The samaritans saved my life. There is real support

Bagelsandbrie · 18/04/2022 22:36

It’s definitely the drink.

I’m 12 years sober.

My mum was abusive. She had schizophrenia and was an alcoholic herself. I grew up in the most unimaginable horrors. But I survived and part of my survival was turning to drink as I got older - to blot out the pain and cope. But I wasn’t really coping. I was masking. The bravest thing I ever did was to stop buying drink, stop drinking and throw out all the drink. It wasn’t easy and I still have moments now where life is hard and I think fuck me I want a drink just to forget I exist at times, but I know it doesn’t help me and just makes me more and more depressed.

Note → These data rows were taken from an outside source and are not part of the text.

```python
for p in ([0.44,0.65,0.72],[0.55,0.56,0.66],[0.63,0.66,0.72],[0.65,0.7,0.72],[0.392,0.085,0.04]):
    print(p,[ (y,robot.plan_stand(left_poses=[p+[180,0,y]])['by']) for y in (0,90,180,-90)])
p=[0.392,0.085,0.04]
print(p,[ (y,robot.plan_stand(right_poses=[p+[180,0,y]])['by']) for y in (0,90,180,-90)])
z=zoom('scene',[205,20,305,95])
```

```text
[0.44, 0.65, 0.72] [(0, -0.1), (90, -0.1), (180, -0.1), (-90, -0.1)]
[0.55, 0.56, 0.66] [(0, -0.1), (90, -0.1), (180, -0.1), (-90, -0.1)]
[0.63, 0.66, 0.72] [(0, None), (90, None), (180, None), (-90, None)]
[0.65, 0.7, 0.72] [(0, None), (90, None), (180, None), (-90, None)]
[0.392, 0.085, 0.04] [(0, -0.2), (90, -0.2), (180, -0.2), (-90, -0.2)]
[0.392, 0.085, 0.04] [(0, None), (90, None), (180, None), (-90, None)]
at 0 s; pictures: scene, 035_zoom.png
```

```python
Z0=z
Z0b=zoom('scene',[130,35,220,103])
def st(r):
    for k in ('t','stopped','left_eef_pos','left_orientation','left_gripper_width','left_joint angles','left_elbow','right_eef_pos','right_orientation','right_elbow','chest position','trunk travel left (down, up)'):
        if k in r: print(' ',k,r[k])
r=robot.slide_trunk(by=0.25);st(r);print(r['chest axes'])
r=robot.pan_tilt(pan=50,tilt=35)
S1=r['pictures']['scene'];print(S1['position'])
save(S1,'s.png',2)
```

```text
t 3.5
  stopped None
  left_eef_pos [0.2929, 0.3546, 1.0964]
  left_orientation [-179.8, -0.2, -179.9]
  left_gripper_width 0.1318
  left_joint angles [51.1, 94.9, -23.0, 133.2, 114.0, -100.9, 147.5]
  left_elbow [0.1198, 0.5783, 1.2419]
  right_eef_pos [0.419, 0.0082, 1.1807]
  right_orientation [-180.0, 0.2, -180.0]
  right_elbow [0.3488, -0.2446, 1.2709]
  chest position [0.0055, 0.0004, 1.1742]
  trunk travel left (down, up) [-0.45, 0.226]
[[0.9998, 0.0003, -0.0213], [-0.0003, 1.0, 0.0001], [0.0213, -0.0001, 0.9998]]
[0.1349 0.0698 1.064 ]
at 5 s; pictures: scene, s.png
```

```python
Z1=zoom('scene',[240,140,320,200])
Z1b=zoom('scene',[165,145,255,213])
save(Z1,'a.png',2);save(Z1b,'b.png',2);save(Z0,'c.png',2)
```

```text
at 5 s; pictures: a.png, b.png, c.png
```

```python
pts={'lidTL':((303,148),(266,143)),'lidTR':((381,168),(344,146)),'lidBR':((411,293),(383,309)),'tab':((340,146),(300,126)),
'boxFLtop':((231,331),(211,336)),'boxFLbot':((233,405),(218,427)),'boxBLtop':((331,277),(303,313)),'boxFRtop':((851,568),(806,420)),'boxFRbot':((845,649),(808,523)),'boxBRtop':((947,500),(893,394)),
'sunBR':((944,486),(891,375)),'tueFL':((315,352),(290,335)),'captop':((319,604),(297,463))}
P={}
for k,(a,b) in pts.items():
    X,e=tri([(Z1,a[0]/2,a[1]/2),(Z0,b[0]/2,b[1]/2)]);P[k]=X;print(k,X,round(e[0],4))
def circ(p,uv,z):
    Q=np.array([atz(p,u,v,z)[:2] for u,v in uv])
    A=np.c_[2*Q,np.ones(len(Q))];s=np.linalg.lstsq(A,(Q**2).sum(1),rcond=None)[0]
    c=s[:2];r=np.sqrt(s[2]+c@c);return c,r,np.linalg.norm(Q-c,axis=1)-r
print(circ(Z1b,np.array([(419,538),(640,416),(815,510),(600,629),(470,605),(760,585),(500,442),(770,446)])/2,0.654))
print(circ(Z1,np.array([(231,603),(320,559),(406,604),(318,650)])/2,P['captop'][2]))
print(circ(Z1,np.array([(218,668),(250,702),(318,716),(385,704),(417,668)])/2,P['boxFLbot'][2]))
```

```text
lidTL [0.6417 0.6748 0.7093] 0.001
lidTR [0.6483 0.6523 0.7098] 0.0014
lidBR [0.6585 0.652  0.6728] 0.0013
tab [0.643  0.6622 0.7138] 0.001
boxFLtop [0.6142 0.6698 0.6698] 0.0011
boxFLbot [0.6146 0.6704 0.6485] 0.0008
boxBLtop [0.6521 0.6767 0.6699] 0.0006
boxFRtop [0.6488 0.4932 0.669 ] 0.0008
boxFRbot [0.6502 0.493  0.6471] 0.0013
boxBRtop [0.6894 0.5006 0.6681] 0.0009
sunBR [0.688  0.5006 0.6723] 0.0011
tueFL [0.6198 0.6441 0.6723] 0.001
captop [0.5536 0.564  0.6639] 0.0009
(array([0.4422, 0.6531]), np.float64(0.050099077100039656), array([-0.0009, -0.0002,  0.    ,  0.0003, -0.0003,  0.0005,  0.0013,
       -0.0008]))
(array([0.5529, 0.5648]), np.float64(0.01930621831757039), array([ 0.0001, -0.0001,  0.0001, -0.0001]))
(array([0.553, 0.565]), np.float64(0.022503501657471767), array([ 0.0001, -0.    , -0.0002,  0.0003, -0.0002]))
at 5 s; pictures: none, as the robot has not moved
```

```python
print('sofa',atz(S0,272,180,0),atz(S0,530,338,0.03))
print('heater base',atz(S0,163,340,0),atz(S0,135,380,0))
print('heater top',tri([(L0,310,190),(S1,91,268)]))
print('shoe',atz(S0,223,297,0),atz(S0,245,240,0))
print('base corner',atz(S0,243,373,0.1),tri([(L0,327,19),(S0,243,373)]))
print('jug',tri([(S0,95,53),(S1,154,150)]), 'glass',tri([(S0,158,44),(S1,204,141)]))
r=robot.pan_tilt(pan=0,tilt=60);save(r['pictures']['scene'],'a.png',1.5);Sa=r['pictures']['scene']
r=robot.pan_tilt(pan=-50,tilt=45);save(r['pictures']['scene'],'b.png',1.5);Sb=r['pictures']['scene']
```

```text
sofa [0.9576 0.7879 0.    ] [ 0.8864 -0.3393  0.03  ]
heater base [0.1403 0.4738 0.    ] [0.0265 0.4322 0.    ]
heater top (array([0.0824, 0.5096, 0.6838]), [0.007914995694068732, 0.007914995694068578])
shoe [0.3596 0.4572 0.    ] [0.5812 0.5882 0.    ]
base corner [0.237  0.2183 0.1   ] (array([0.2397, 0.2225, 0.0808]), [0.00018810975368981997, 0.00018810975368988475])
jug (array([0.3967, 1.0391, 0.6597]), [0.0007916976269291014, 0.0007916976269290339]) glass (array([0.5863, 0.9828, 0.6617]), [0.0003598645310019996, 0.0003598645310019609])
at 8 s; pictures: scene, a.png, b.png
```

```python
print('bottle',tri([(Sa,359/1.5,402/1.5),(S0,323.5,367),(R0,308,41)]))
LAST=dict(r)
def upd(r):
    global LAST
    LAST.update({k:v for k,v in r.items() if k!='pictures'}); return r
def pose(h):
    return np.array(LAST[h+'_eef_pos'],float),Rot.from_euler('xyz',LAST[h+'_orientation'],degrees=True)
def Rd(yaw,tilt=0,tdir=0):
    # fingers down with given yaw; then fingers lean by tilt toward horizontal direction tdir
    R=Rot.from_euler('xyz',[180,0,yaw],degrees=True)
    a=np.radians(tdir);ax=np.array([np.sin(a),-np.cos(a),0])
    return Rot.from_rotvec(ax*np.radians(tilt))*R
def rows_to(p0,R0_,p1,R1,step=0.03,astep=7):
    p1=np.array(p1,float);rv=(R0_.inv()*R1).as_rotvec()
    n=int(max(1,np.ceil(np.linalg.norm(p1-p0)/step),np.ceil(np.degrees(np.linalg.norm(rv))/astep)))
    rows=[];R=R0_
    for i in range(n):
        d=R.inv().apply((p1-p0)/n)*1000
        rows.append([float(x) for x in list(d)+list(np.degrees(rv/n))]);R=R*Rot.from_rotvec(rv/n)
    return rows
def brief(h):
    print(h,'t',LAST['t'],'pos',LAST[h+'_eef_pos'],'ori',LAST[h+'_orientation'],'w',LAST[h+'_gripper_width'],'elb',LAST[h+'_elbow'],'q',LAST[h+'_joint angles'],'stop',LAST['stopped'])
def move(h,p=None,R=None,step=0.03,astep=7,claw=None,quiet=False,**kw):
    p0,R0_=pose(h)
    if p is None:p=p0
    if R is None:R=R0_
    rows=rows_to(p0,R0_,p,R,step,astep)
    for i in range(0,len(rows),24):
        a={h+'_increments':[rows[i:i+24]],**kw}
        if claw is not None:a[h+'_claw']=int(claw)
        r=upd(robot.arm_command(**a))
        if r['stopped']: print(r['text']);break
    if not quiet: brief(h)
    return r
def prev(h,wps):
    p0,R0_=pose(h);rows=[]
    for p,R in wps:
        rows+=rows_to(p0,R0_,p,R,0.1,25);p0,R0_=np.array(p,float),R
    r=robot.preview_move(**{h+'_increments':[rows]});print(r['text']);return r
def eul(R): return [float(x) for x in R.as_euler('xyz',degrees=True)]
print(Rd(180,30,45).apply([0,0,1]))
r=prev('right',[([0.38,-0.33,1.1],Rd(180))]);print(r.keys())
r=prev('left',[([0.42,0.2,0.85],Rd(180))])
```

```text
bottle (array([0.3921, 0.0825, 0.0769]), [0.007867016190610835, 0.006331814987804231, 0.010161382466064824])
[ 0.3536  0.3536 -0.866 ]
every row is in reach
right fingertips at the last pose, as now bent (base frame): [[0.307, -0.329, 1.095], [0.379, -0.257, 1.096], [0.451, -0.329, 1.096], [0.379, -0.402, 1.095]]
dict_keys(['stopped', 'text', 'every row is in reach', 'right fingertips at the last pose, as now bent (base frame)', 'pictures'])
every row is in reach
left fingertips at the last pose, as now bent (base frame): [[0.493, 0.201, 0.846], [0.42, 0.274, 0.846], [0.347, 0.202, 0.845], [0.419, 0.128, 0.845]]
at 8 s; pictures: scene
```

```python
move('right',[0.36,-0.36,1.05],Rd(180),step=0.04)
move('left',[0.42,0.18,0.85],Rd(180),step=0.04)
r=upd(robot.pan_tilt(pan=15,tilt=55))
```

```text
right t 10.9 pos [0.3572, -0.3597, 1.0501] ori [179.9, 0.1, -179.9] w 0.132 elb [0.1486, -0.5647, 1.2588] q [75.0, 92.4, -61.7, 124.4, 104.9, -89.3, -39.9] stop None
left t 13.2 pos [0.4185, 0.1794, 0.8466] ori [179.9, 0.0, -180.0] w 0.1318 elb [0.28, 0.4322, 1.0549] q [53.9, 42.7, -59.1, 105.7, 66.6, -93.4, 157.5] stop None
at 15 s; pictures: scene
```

You have to stop drinking. And if your dh is carrying on like life is fine and not actually realising you feel like this then you need to leave him and start again - I had to do that too. My ex dh was totally disconnected from me - and that was making me feel more miserable.

Only you can change this. Start with pouring the drink down the sink. Seriously.

Ivemessedup22 · 19/04/2022 12:43

I phoned a helpline and they were useless. Just kept saying you can phone the helpline to talk over and over. I thought that’s what I’m doing ???
I called the crisis team and they sent 2 mental health nurses out . I was hoping they would take me to a hospital but nothing ever came of it just back to my GP for the usual tablets and counselling with 4 months waiting list. The only support I’ve had is writing a thread on here yesterday and getting some kind replies .
Unfortunately unless you can afford private healthcare it’s pretty rubbish .
I just keep taking the tablets now and hope for the best , and try hard to keep away from alcohol.

Maydaysoonenough · 25/04/2022 20:12

Just checking in to see how you are op?